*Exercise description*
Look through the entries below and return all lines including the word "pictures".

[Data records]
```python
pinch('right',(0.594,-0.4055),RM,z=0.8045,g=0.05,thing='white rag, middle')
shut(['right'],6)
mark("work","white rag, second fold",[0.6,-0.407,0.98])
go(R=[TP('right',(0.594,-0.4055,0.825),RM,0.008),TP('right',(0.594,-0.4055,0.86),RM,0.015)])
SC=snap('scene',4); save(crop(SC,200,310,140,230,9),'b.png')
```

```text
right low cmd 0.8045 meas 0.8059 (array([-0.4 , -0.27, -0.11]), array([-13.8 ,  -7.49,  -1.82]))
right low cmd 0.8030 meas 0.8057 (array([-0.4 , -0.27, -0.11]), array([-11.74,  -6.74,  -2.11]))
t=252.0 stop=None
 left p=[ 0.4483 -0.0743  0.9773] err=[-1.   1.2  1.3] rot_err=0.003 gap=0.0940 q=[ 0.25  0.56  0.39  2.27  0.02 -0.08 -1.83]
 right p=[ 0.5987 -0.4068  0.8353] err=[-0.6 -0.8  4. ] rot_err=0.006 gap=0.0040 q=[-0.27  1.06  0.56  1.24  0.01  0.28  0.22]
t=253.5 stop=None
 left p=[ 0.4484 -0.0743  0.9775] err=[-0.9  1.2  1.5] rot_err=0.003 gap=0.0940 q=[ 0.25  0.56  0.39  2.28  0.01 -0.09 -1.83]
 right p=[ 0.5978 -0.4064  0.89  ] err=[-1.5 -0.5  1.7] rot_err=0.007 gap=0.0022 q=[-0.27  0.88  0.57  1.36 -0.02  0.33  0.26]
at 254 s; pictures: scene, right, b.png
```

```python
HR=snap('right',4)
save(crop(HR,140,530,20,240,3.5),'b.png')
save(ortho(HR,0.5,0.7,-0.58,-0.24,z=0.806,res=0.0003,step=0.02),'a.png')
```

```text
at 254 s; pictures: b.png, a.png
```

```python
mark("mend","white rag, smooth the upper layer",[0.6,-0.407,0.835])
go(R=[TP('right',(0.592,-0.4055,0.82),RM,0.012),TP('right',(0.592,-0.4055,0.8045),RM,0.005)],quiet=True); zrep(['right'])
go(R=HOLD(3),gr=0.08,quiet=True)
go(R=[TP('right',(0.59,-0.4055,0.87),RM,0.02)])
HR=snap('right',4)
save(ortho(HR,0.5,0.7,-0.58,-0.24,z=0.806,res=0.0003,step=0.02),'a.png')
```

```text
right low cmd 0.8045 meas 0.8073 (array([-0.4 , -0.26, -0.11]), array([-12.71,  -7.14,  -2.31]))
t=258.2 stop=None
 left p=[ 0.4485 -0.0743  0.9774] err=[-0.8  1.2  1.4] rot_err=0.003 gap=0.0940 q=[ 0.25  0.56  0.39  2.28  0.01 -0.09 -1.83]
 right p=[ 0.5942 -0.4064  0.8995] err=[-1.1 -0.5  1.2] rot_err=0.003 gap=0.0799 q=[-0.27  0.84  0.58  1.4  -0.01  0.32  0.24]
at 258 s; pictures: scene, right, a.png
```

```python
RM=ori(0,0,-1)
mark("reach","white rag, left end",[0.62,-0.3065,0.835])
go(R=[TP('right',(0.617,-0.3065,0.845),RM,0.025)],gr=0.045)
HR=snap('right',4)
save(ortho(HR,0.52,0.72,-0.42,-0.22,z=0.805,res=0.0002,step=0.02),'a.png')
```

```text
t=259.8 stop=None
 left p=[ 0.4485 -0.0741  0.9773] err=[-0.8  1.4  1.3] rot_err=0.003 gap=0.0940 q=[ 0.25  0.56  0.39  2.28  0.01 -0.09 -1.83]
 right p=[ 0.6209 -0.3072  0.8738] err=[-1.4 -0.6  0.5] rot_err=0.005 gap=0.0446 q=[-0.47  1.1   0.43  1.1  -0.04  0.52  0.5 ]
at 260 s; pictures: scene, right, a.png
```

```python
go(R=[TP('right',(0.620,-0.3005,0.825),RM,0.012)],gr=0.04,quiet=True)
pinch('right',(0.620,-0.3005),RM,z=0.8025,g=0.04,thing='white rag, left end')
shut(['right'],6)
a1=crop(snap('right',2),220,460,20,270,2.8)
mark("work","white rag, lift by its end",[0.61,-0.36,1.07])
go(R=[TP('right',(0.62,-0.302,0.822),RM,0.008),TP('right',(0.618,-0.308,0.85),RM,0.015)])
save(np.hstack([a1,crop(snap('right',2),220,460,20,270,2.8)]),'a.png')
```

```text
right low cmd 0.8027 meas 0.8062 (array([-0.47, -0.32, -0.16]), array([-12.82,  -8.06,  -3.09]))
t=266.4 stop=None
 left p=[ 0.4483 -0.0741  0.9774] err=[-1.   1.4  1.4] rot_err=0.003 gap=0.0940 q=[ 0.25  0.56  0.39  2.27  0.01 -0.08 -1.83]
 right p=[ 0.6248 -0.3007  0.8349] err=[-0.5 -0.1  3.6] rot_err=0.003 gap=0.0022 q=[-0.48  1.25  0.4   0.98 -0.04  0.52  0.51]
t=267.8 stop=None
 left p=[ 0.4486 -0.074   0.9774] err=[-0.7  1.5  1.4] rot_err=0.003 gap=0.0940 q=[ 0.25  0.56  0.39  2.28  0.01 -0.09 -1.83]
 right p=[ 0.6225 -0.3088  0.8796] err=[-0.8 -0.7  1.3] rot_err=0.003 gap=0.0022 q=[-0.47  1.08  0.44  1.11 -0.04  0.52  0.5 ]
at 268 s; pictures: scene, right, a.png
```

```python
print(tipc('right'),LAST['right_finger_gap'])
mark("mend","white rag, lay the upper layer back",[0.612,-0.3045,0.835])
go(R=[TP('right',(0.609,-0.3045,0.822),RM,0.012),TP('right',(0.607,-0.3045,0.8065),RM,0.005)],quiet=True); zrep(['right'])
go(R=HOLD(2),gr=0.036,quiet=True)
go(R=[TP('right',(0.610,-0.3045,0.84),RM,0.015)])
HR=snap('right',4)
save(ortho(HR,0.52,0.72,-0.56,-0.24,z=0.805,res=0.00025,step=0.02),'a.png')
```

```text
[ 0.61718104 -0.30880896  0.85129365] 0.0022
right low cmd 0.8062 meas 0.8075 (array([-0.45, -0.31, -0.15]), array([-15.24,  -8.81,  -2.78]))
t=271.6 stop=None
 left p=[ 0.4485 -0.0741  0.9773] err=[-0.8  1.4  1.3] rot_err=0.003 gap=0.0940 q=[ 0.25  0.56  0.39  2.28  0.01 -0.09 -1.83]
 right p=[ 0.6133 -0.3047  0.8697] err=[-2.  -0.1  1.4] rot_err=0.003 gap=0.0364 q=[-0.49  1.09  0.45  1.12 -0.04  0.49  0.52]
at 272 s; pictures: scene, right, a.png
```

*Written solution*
at 254 s; pictures: scene, right, b.png
at 254 s; pictures: b.png, a.png
at 258 s; pictures: scene, right, a.png
at 260 s; pictures: scene, right, a.png
at 268 s; pictures: scene, right, a.png
at 272 s; pictures: scene, right, a.png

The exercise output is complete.